In deze zaak gaat het om een hoger beroep tegen de uitspraak van de rechtbank Gelderland, waarin de heffingsambtenaar van de gemeente Heerde de waarde van een onroerende zaak heeft vastgesteld op € 559.000 voor het jaar 2021. De belanghebbende heeft bezwaar gemaakt tegen deze beschikking en aanslag, maar de heffingsambtenaar heeft deze gehandhaafd. De rechtbank heeft het beroep van de belanghebbende gegrond verklaard, de uitspraak op bezwaar vernietigd en de heffingsambtenaar veroordeeld tot vergoeding van de proceskosten en het griffierecht. De belanghebbende heeft vervolgens hoger beroep ingesteld tegen deze uitspraak.
Tijdens de zitting op 12 maart 2024 zijn de gemachtigde van de belanghebbende en een vertegenwoordiger van de heffingsambtenaar gehoord. Het hof heeft vastgesteld dat de heffingsambtenaar de toezendplicht heeft geschonden, wat door de rechtbank ook is geoordeeld. Het geschil in hoger beroep betreft de hoogte van de proceskostenvergoeding die door de rechtbank is vastgesteld. De belanghebbende is van mening dat de rechtbank de wegingsfactor ten onrechte op 0,5 heeft gesteld en dat de waarde per punt te laag is vastgesteld.
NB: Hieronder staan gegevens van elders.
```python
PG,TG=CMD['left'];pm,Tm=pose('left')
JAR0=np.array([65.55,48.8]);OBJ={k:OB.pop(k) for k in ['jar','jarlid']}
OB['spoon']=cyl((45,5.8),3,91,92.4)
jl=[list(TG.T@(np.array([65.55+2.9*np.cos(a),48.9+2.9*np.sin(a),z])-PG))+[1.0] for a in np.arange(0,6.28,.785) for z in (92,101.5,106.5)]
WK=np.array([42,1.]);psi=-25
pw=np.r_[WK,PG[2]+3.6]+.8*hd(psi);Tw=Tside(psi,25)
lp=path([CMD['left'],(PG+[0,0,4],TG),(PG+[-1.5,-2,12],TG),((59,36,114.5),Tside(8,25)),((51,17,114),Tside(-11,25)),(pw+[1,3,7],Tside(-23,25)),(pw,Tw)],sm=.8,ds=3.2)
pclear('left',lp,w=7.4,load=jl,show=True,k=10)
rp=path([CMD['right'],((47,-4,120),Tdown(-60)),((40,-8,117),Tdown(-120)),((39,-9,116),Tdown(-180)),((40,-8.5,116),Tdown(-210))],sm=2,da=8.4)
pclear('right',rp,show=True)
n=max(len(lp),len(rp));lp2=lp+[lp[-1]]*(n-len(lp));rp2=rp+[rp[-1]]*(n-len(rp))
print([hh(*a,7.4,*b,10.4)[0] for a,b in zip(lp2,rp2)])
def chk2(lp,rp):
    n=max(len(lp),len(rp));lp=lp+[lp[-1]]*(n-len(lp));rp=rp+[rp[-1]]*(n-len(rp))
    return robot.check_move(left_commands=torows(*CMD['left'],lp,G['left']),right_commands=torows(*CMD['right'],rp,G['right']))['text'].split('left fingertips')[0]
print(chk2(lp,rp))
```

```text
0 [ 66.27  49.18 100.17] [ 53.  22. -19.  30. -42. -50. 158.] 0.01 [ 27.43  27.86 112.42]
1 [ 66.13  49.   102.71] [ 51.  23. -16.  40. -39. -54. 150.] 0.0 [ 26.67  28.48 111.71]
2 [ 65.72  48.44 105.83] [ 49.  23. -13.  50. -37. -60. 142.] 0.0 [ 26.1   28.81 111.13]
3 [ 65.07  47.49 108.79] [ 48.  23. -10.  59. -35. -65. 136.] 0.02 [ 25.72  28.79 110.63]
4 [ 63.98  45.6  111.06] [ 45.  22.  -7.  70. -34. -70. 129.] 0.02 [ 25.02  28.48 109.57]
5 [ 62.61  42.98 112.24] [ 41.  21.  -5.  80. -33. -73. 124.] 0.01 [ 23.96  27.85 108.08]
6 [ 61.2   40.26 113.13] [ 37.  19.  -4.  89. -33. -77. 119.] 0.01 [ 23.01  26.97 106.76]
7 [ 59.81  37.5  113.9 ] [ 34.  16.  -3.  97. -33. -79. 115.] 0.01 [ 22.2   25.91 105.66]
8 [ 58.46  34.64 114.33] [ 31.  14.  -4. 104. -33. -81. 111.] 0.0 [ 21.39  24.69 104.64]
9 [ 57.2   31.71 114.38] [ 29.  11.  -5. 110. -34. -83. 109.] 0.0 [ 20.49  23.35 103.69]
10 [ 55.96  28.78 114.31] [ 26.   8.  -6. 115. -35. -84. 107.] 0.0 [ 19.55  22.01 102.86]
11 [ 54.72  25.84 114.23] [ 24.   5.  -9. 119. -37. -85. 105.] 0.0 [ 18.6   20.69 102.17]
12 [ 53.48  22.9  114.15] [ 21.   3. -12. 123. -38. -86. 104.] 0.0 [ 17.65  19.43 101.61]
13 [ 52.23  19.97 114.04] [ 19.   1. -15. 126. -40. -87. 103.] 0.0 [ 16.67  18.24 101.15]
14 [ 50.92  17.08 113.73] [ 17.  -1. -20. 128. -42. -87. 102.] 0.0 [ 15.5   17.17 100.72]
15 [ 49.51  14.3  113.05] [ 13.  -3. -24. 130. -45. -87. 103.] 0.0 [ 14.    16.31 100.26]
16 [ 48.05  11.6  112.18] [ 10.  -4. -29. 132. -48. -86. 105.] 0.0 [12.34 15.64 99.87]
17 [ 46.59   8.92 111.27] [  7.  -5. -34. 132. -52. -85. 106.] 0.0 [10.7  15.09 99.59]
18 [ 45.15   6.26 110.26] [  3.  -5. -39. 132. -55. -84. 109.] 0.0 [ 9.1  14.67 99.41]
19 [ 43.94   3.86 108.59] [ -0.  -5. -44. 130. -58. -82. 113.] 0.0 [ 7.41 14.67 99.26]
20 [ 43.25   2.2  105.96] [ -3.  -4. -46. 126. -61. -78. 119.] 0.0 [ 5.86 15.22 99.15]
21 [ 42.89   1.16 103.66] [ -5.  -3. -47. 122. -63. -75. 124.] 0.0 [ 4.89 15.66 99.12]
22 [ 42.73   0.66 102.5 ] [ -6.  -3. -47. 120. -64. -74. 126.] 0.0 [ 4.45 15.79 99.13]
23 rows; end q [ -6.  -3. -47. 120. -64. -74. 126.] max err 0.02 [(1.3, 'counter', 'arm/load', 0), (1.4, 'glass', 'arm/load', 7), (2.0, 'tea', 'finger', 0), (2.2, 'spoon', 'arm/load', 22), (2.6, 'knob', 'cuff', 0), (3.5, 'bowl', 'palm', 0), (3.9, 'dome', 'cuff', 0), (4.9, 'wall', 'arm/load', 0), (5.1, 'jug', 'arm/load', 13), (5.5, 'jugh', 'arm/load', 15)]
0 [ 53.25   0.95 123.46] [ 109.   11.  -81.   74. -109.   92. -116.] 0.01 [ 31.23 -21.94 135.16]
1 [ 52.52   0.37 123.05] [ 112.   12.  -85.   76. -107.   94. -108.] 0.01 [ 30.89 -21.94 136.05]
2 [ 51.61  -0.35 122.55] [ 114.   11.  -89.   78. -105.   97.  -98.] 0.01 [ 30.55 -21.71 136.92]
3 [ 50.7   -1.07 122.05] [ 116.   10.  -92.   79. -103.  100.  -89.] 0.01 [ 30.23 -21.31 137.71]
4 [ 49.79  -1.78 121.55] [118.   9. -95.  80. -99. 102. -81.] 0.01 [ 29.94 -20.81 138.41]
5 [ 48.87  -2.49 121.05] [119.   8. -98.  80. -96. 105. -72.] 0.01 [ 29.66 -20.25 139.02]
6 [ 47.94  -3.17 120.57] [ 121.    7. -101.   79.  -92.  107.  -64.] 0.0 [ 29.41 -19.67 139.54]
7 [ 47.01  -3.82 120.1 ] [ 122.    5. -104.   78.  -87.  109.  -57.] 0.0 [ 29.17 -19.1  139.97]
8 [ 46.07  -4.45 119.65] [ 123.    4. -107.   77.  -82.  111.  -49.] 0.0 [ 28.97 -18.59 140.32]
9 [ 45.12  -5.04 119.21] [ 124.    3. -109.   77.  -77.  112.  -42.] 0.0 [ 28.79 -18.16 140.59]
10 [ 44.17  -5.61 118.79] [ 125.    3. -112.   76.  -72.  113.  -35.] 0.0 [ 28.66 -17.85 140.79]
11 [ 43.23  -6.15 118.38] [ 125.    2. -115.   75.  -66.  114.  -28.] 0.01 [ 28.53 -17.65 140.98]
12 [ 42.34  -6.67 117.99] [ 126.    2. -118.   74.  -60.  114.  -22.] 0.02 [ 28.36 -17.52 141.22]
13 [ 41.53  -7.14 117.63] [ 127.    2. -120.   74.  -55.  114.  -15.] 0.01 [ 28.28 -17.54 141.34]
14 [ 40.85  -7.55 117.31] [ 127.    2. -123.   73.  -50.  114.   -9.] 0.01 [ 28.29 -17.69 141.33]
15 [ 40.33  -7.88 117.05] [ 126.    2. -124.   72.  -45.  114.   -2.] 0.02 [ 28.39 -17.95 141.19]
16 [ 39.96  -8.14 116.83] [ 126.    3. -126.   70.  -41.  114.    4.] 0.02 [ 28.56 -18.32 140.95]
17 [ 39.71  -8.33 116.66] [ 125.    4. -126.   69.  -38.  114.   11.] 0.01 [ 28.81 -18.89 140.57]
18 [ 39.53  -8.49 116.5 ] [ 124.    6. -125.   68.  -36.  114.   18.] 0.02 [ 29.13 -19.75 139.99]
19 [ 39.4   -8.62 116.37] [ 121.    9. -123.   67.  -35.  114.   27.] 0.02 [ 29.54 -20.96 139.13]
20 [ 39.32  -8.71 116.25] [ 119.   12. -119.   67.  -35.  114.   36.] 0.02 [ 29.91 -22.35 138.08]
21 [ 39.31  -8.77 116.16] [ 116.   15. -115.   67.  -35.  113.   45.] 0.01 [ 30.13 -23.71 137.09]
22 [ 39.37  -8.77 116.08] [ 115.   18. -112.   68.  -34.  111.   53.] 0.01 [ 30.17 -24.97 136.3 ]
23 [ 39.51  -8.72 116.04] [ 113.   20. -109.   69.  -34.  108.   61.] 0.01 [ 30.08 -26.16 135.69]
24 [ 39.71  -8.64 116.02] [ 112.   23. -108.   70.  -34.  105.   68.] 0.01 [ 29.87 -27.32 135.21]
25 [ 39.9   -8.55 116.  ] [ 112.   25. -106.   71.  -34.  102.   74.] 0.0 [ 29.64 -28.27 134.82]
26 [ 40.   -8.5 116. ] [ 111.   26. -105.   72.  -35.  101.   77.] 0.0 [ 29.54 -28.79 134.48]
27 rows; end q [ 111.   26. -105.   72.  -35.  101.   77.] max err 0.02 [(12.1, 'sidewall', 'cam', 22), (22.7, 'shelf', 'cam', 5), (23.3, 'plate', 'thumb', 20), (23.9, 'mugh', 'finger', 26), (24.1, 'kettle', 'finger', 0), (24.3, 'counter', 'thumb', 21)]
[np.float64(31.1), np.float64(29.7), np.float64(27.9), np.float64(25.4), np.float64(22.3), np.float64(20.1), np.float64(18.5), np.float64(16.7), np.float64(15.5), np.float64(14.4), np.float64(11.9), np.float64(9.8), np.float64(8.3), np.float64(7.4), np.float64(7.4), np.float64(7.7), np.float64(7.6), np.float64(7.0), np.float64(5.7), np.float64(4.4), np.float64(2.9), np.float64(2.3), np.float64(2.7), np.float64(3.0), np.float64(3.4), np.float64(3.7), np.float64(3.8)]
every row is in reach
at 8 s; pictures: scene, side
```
Het hof heeft geoordeeld dat de waarde per punt inderdaad te laag was en heeft deze vastgesteld op € 875.
Het hof heeft ook de wegingsfactor beoordeeld en geconcludeerd dat deze niet lager dan gemiddeld kan zijn, gezien de complexiteit van de zaak. De rechtbank had de kosten van de bezwaarfase ten onrechte vergoed, aangezien de WOZ-beschikking en de aanslag niet zijn herroepen. Uiteindelijk heeft het hof de proceskostenvergoeding vastgesteld op € 2.187,50, inclusief het griffierecht, en heeft de heffingsambtenaar veroordeeld tot betaling aan de belanghebbende.